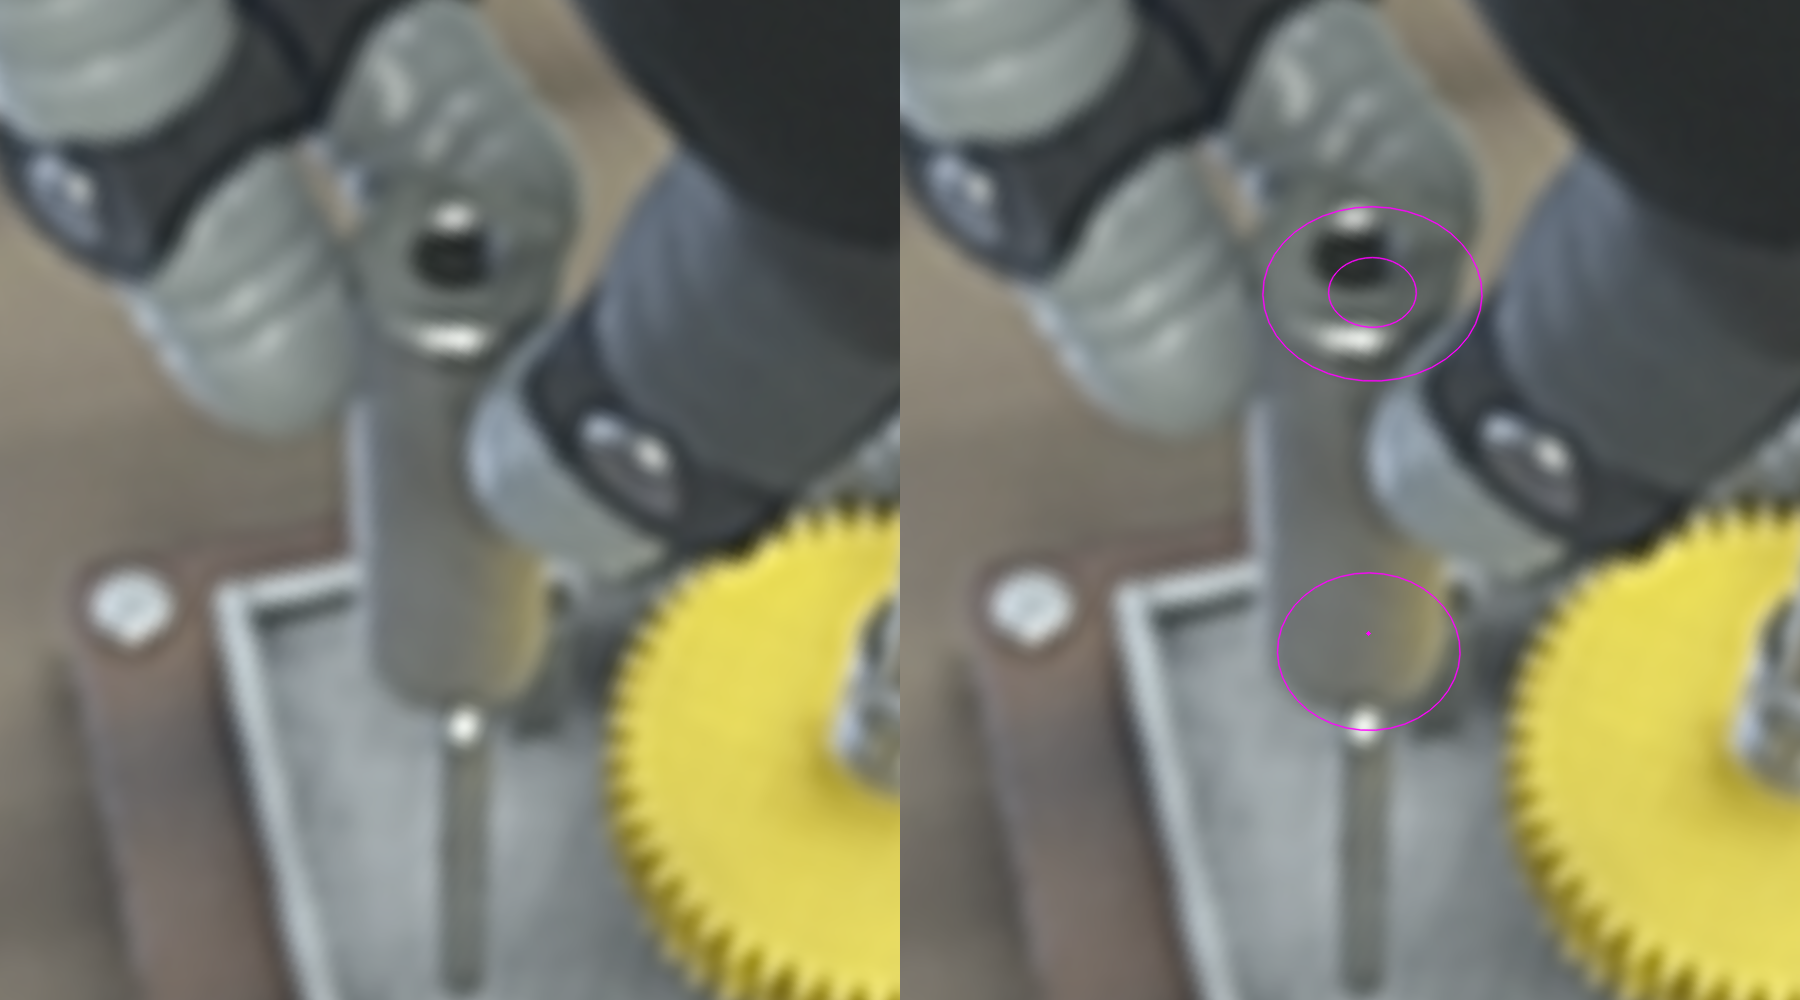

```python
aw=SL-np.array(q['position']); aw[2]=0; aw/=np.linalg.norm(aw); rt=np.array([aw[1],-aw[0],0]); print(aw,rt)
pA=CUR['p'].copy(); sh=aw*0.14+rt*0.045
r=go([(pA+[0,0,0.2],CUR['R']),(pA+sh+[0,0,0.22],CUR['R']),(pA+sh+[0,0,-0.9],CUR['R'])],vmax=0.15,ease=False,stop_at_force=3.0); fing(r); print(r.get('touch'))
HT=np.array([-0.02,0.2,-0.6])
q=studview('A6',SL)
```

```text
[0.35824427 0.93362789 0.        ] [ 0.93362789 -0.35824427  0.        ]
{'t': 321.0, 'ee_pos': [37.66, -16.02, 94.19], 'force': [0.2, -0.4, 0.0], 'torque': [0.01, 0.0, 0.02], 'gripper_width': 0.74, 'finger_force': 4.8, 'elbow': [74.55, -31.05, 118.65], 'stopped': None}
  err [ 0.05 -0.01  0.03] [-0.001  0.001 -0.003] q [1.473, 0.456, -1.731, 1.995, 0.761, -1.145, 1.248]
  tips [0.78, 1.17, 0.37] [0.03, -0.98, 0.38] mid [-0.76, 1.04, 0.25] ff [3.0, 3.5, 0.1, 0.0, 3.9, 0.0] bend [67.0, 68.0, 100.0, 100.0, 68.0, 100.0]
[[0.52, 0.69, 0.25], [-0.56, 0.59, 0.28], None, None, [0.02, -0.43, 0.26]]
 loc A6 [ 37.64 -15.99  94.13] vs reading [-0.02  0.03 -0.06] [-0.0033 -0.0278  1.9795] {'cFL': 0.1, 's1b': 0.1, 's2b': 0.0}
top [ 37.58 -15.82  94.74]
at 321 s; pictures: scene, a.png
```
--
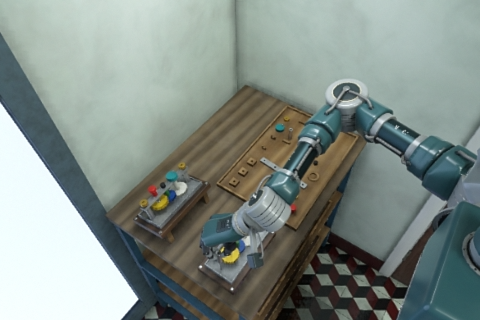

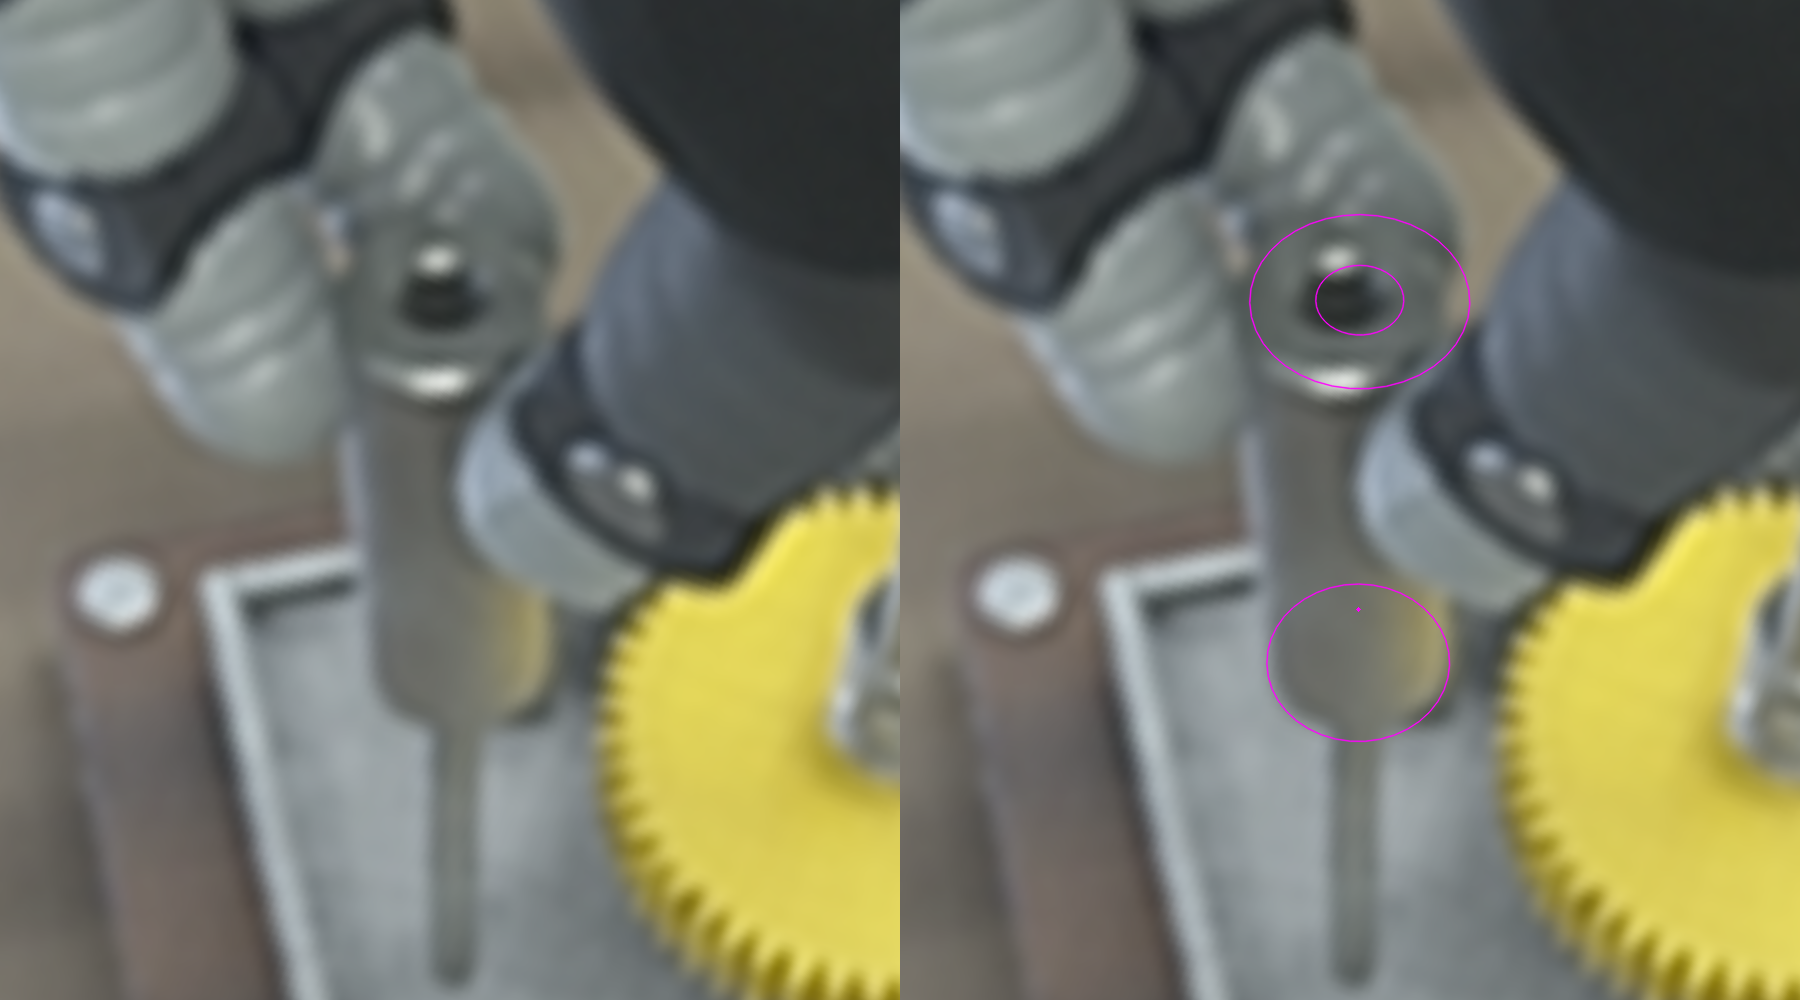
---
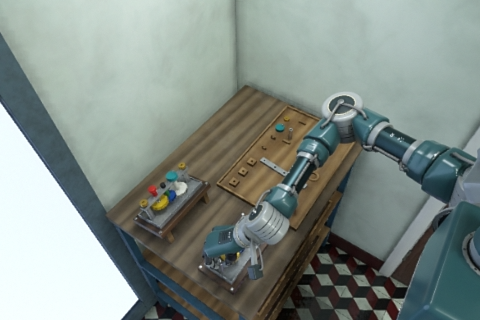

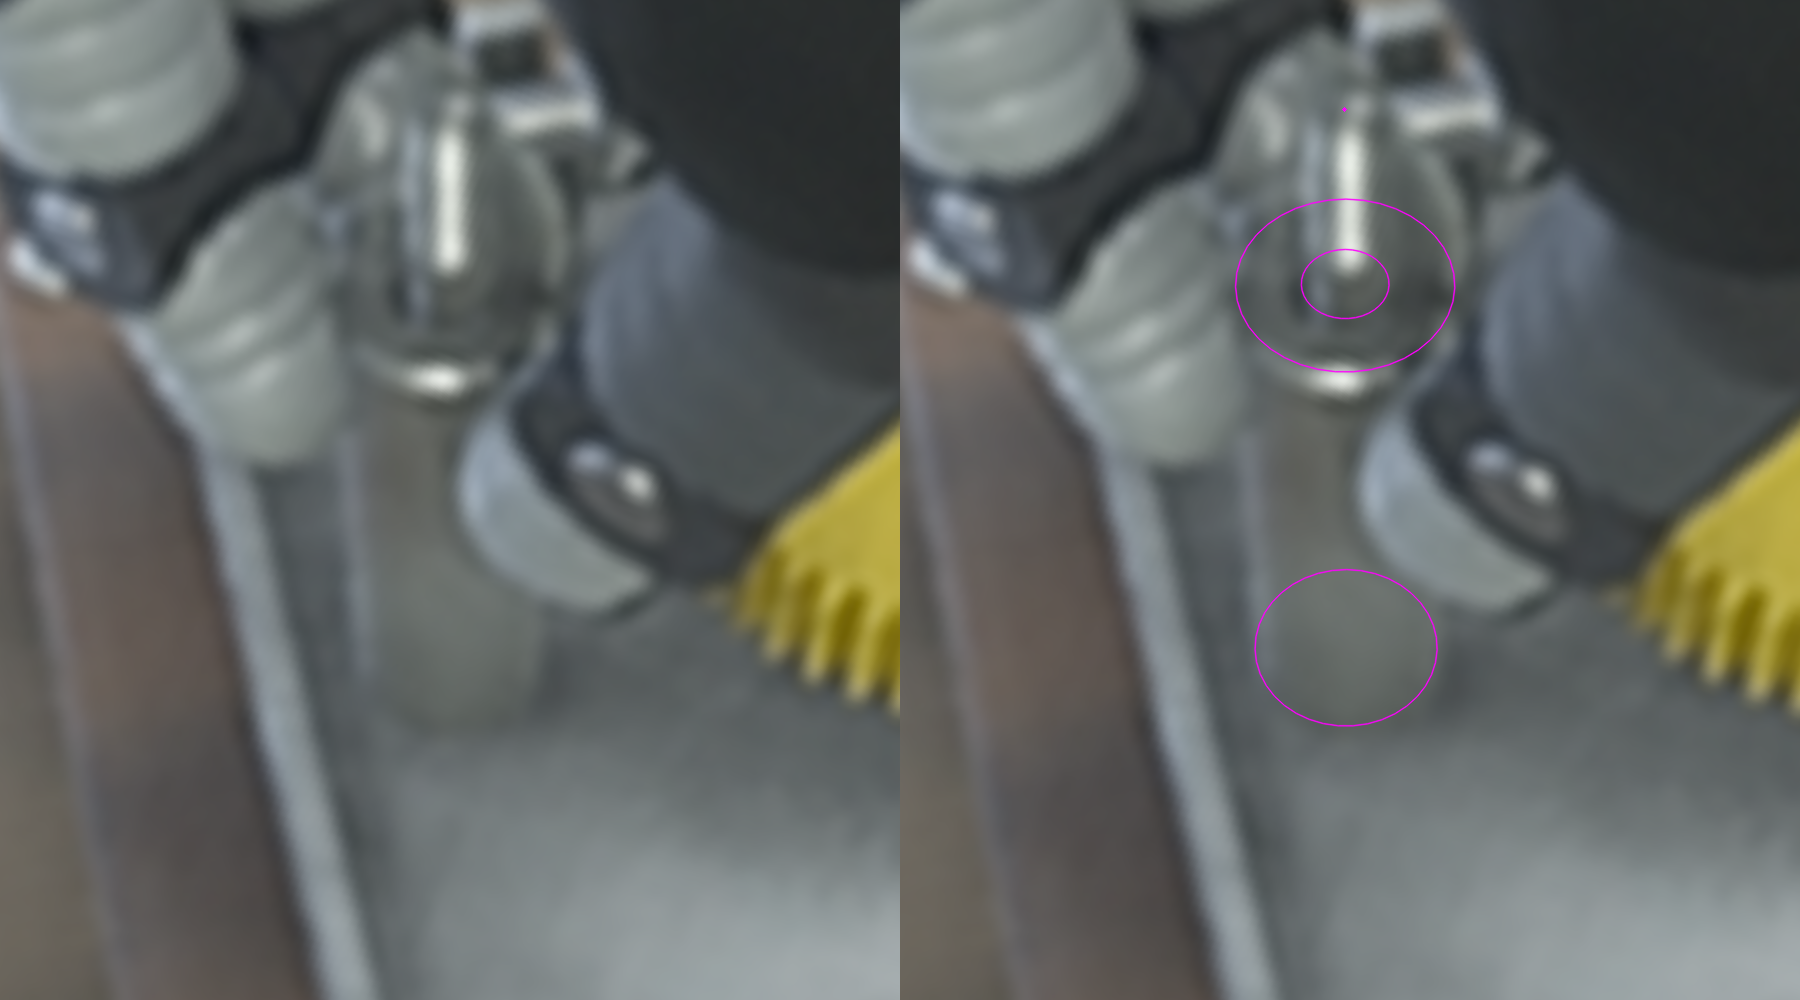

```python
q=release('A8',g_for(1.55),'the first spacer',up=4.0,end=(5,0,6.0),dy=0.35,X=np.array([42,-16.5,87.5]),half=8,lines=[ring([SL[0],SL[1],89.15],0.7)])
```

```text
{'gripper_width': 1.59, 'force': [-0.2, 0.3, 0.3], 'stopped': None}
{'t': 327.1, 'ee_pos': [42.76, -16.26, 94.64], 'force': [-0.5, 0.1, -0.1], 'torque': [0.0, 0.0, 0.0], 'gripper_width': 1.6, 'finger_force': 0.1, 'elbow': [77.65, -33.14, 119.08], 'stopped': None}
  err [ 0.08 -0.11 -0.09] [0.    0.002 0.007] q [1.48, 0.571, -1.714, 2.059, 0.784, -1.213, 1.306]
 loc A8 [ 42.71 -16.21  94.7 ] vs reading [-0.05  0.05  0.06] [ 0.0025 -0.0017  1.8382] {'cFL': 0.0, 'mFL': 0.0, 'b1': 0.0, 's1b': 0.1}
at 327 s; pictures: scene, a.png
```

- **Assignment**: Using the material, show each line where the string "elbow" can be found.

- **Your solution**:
{'t': 321.0, 'ee_pos': [37.66, -16.02, 94.19], 'force': [0.2, -0.4, 0.0], 'torque': [0.01, 0.0, 0.02], 'gripper_width': 0.74, 'finger_force': 4.8, 'elbow': [74.55, -31.05, 118.65], 'stopped': None}
{'t': 327.1, 'ee_pos': [42.76, -16.26, 94.64], 'force': [-0.5, 0.1, -0.1], 'torque': [0.0, 0.0, 0.0], 'gripper_width': 1.6, 'finger_force': 0.1, 'elbow': [77.65, -33.14, 119.08], 'stopped': None}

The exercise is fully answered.